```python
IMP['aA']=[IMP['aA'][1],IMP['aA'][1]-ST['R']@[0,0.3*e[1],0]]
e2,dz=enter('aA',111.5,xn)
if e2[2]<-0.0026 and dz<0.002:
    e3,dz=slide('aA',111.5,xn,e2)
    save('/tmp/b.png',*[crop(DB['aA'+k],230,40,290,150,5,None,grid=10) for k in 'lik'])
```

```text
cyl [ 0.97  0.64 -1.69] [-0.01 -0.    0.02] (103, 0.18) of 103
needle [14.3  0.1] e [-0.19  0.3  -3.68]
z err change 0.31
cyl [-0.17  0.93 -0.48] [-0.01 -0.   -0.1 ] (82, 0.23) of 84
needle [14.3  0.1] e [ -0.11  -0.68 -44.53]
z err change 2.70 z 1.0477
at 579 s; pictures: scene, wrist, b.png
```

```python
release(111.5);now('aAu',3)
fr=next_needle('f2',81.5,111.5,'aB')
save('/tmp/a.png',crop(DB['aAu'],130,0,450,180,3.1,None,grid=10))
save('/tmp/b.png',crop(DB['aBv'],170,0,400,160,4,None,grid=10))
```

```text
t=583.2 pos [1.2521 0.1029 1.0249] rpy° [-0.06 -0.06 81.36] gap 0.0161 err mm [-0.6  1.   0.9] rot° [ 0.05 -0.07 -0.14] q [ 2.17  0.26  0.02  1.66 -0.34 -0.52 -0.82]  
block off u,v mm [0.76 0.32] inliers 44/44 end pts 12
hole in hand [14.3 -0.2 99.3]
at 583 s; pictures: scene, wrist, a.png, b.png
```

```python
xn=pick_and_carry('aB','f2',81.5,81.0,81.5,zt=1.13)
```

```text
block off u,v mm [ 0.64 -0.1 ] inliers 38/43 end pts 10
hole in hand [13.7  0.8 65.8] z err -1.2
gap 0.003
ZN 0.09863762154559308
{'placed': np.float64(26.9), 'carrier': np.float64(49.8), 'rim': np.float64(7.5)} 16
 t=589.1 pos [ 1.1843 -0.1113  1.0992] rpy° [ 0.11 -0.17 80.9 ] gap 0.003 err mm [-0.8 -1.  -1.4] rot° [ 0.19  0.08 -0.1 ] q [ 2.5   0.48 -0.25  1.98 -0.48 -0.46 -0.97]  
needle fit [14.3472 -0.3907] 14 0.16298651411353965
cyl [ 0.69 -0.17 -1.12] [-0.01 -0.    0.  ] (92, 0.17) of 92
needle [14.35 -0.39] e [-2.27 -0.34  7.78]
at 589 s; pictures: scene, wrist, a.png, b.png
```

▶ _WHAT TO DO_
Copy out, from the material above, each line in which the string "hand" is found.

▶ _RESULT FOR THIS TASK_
hole in hand [14.3 -0.2 99.3]
hole in hand [13.7  0.8 65.8] z err -1.2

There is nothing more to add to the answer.